Cournoyer took a shot. The defenceman fell over, Lyapkin. And the — Cournoyer has it on that wing. Here’s a shot! Henderson made a wild stab for it, and fell. Here’s another shot! Right in front! Score! Henderson has scored for Canada!

• Foster Hewitt narrates Paul Henderson’s winning goal from Moscow, September 28, 1972

Forty-four years ago, defenceman Yuri Lyapkin had the distinction of being the last Soviet mentioned by Foster Hewitt on the broadcast from Moscow before Paul Henderson scored the goal that won the Summit Series.

All three men are back on Canadian TV this week in Scotiabank’s new “Hockey Dreams” spot — it’s just that Lyapkin is wearing somebody else’s bearded face, now.

If you’ve been watching as hockey’s World Cup winds down, “Hockey Dreams” has been running in constant rotation when the puck’s not in play on CBC’s broadcast. As noted herebefore, the Soviet defenders depicted in Frank Lennon’s iconic Paul Henderson photo from 1972 have been … well, disguised. Richard Bendell, author of the definitive book on the Summit Series, was actually on this first, a week ago. He, too, wondered: why? What did Yuri Lyapkin, Valery Vasiliev, and Vladimir Shadrin do to deserve to have their numbers scrubbed and faces switched out all these years later on Canadian TV?

Probably not a matter of punishing the Russians, right? More likely a question of clearances — of securing permissions from those in the original photograph? That’s been a conjectured consensus. Patrick Conway of Conway’s Russian Hockey Blog recalled the case of a Swedish stamp depicting Peter Forsberg’s famous Olympic goal on Corey Hirsh; Lloyd Davis, hockey historian and editor extraordinaire, provided the link.

I e-mailed Joseph Bonnici, executive creative director at Bensimon Byrne, the Toronto agency, behind “Hockey Dreams.” (Marketing Magazine has the background on Scotiabank’s World Cup campaign here.)

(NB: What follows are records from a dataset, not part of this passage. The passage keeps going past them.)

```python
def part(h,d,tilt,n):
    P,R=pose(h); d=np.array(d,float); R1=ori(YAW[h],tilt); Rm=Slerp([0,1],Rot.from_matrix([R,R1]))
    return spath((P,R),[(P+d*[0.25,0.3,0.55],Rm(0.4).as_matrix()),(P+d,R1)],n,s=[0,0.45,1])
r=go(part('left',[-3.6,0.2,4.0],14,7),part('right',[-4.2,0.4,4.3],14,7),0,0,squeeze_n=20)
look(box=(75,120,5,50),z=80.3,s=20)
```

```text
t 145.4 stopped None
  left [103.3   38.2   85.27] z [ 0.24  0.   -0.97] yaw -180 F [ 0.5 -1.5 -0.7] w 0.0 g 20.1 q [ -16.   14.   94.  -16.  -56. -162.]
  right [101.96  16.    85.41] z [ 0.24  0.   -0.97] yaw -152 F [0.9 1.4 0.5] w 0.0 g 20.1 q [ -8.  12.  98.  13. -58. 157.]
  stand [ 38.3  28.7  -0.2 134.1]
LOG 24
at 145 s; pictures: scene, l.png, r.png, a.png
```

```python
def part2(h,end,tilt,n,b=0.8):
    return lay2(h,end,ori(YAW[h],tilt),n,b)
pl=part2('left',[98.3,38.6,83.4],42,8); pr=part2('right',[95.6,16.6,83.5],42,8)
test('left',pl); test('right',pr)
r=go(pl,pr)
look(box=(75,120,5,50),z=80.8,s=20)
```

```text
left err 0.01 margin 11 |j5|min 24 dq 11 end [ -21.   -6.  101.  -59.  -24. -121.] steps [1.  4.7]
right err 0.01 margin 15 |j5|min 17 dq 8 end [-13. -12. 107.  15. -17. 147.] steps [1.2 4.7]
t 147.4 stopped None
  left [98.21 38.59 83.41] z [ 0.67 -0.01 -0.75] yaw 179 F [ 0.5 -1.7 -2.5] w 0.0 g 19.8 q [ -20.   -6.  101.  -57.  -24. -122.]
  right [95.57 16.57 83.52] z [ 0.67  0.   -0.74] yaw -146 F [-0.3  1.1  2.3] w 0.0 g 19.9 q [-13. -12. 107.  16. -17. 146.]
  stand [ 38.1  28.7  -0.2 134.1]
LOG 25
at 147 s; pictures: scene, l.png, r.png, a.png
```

“Correct,” Bonnici replied today, “it is to do with permissions.”

Toronto Star photographer Frank Lennon died in 2006, so the agency would have been working with his estate. As well as securing rights to Lennon’s image, Bonnici continued, Bensimon Byrne pursued “the rights of each of the individual players in the photo. We then sought to get individual approvals from visible players, and for players that we could not locate, we chose to alter the image to protect their individual likeness. Once this altering was done, the image was resubmitted to the rights holder, who approved it for Scotiabank’s commercial use.”

So there it is. Not entirely clear at this late hour is just whose faces those are replacing those of the crestfallen Soviets. I followed up to ask that. If I get an answer, I’ll share it.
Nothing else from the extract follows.